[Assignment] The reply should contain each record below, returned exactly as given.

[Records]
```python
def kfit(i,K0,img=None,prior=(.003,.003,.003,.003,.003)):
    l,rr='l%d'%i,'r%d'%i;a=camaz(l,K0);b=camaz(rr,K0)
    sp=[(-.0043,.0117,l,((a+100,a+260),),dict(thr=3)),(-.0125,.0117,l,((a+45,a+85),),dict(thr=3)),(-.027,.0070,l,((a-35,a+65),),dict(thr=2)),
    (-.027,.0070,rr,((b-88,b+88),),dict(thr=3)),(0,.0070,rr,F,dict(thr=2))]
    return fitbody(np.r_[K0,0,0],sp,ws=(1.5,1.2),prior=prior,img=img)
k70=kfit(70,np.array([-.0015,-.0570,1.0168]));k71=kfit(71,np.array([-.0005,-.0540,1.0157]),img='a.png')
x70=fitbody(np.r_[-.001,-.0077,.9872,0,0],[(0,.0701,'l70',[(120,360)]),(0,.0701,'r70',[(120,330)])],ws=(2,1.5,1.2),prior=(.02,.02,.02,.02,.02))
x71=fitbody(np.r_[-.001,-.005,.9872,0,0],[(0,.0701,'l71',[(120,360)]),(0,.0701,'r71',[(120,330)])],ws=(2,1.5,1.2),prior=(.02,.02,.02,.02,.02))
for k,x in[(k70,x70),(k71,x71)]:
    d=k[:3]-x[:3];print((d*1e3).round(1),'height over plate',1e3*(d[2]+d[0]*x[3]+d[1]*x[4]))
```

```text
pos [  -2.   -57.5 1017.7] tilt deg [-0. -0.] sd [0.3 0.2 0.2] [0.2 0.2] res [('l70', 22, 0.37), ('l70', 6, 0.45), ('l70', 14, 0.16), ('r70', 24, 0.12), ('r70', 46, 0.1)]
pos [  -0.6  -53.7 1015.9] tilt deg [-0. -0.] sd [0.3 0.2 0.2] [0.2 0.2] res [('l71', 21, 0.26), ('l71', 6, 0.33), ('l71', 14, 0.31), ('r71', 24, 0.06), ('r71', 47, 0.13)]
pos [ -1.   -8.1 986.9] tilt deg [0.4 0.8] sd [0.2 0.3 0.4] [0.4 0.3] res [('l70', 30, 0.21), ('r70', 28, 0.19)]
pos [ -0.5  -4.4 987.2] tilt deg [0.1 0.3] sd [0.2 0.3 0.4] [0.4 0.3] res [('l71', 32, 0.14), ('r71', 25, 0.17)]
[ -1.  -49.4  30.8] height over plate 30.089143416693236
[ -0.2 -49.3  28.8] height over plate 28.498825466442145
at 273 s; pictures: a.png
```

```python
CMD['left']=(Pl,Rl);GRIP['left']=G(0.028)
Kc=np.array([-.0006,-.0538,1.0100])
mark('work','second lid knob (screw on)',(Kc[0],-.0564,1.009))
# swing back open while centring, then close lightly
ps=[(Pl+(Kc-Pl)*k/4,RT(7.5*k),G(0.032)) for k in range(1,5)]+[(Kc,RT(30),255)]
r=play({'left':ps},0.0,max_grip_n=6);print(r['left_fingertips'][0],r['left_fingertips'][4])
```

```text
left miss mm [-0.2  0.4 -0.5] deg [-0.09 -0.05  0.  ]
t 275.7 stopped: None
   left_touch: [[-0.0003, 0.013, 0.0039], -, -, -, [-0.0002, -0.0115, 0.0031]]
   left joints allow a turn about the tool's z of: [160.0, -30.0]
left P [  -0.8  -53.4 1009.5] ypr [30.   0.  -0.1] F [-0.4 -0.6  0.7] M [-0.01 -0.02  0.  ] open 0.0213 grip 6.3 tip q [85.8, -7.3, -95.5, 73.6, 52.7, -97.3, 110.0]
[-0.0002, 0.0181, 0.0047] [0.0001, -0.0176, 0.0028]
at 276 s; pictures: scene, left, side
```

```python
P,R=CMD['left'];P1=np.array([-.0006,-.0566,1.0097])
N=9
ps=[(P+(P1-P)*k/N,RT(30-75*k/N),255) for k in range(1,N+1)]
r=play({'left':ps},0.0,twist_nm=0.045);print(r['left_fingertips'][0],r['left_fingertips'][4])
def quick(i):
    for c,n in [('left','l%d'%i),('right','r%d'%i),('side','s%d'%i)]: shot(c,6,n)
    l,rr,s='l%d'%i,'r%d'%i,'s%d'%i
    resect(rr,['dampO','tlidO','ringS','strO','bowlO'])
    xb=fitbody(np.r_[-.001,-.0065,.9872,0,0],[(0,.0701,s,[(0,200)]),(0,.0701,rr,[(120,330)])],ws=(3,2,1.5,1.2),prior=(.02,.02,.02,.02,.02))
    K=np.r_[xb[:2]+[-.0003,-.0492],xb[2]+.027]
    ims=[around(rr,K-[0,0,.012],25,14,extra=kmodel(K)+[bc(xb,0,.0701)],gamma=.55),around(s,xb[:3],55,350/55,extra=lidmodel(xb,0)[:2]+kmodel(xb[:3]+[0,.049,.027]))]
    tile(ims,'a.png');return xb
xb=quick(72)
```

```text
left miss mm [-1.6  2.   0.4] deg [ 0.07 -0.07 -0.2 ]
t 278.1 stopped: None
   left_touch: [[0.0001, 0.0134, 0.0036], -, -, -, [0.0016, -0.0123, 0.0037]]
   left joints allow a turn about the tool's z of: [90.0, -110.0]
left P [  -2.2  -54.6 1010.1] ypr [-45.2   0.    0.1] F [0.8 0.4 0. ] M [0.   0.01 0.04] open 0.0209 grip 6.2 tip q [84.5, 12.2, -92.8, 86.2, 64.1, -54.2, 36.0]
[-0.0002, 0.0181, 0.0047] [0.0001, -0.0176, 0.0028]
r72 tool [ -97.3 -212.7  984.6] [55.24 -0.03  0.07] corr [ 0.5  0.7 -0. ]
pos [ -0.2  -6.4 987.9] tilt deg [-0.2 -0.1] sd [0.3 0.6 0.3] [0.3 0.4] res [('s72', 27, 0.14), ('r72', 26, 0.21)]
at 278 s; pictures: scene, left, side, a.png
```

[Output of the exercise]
```python
def kfit(i,K0,img=None,prior=(.003,.003,.003,.003,.003)):
    l,rr='l%d'%i,'r%d'%i;a=camaz(l,K0);b=camaz(rr,K0)
    sp=[(-.0043,.0117,l,((a+100,a+260),),dict(thr=3)),(-.0125,.0117,l,((a+45,a+85),),dict(thr=3)),(-.027,.0070,l,((a-35,a+65),),dict(thr=2)),
    (-.027,.0070,rr,((b-88,b+88),),dict(thr=3)),(0,.0070,rr,F,dict(thr=2))]
    return fitbody(np.r_[K0,0,0],sp,ws=(1.5,1.2),prior=prior,img=img)
k70=kfit(70,np.array([-.0015,-.0570,1.0168]));k71=kfit(71,np.array([-.0005,-.0540,1.0157]),img='a.png')
x70=fitbody(np.r_[-.001,-.0077,.9872,0,0],[(0,.0701,'l70',[(120,360)]),(0,.0701,'r70',[(120,330)])],ws=(2,1.5,1.2),prior=(.02,.02,.02,.02,.02))
x71=fitbody(np.r_[-.001,-.005,.9872,0,0],[(0,.0701,'l71',[(120,360)]),(0,.0701,'r71',[(120,330)])],ws=(2,1.5,1.2),prior=(.02,.02,.02,.02,.02))
for k,x in[(k70,x70),(k71,x71)]:
    d=k[:3]-x[:3];print((d*1e3).round(1),'height over plate',1e3*(d[2]+d[0]*x[3]+d[1]*x[4]))
```

```text
pos [  -2.   -57.5 1017.7] tilt deg [-0. -0.] sd [0.3 0.2 0.2] [0.2 0.2] res [('l70', 22, 0.37), ('l70', 6, 0.45), ('l70', 14, 0.16), ('r70', 24, 0.12), ('r70', 46, 0.1)]
pos [  -0.6  -53.7 1015.9] tilt deg [-0. -0.] sd [0.3 0.2 0.2] [0.2 0.2] res [('l71', 21, 0.26), ('l71', 6, 0.33), ('l71', 14, 0.31), ('r71', 24, 0.06), ('r71', 47, 0.13)]
pos [ -1.   -8.1 986.9] tilt deg [0.4 0.8] sd [0.2 0.3 0.4] [0.4 0.3] res [('l70', 30, 0.21), ('r70', 28, 0.19)]
pos [ -0.5  -4.4 987.2] tilt deg [0.1 0.3] sd [0.2 0.3 0.4] [0.4 0.3] res [('l71', 32, 0.14), ('r71', 25, 0.17)]
[ -1.  -49.4  30.8] height over plate 30.089143416693236
[ -0.2 -49.3  28.8] height over plate 28.498825466442145
at 273 s; pictures: a.png
```

```python
CMD['left']=(Pl,Rl);GRIP['left']=G(0.028)
Kc=np.array([-.0006,-.0538,1.0100])
mark('work','second lid knob (screw on)',(Kc[0],-.0564,1.009))
# swing back open while centring, then close lightly
ps=[(Pl+(Kc-Pl)*k/4,RT(7.5*k),G(0.032)) for k in range(1,5)]+[(Kc,RT(30),255)]
r=play({'left':ps},0.0,max_grip_n=6);print(r['left_fingertips'][0],r['left_fingertips'][4])
```

```text
left miss mm [-0.2  0.4 -0.5] deg [-0.09 -0.05  0.  ]
t 275.7 stopped: None
   left_touch: [[-0.0003, 0.013, 0.0039], -, -, -, [-0.0002, -0.0115, 0.0031]]
   left joints allow a turn about the tool's z of: [160.0, -30.0]
left P [  -0.8  -53.4 1009.5] ypr [30.   0.  -0.1] F [-0.4 -0.6  0.7] M [-0.01 -0.02  0.  ] open 0.0213 grip 6.3 tip q [85.8, -7.3, -95.5, 73.6, 52.7, -97.3, 110.0]
[-0.0002, 0.0181, 0.0047] [0.0001, -0.0176, 0.0028]
at 276 s; pictures: scene, left, side
```

```python
P,R=CMD['left'];P1=np.array([-.0006,-.0566,1.0097])
N=9
ps=[(P+(P1-P)*k/N,RT(30-75*k/N),255) for k in range(1,N+1)]
r=play({'left':ps},0.0,twist_nm=0.045);print(r['left_fingertips'][0],r['left_fingertips'][4])
def quick(i):
    for c,n in [('left','l%d'%i),('right','r%d'%i),('side','s%d'%i)]: shot(c,6,n)
    l,rr,s='l%d'%i,'r%d'%i,'s%d'%i
    resect(rr,['dampO','tlidO','ringS','strO','bowlO'])
    xb=fitbody(np.r_[-.001,-.0065,.9872,0,0],[(0,.0701,s,[(0,200)]),(0,.0701,rr,[(120,330)])],ws=(3,2,1.5,1.2),prior=(.02,.02,.02,.02,.02))
    K=np.r_[xb[:2]+[-.0003,-.0492],xb[2]+.027]
    ims=[around(rr,K-[0,0,.012],25,14,extra=kmodel(K)+[bc(xb,0,.0701)],gamma=.55),around(s,xb[:3],55,350/55,extra=lidmodel(xb,0)[:2]+kmodel(xb[:3]+[0,.049,.027]))]
    tile(ims,'a.png');return xb
xb=quick(72)
```

```text
left miss mm [-1.6  2.   0.4] deg [ 0.07 -0.07 -0.2 ]
t 278.1 stopped: None
   left_touch: [[0.0001, 0.0134, 0.0036], -, -, -, [0.0016, -0.0123, 0.0037]]
   left joints allow a turn about the tool's z of: [90.0, -110.0]
left P [  -2.2  -54.6 1010.1] ypr [-45.2   0.    0.1] F [0.8 0.4 0. ] M [0.   0.01 0.04] open 0.0209 grip 6.2 tip q [84.5, 12.2, -92.8, 86.2, 64.1, -54.2, 36.0]
[-0.0002, 0.0181, 0.0047] [0.0001, -0.0176, 0.0028]
r72 tool [ -97.3 -212.7  984.6] [55.24 -0.03  0.07] corr [ 0.5  0.7 -0. ]
pos [ -0.2  -6.4 987.9] tilt deg [-0.2 -0.1] sd [0.3 0.6 0.3] [0.3 0.4] res [('s72', 27, 0.14), ('r72', 26, 0.21)]
at 278 s; pictures: scene, left, side, a.png
```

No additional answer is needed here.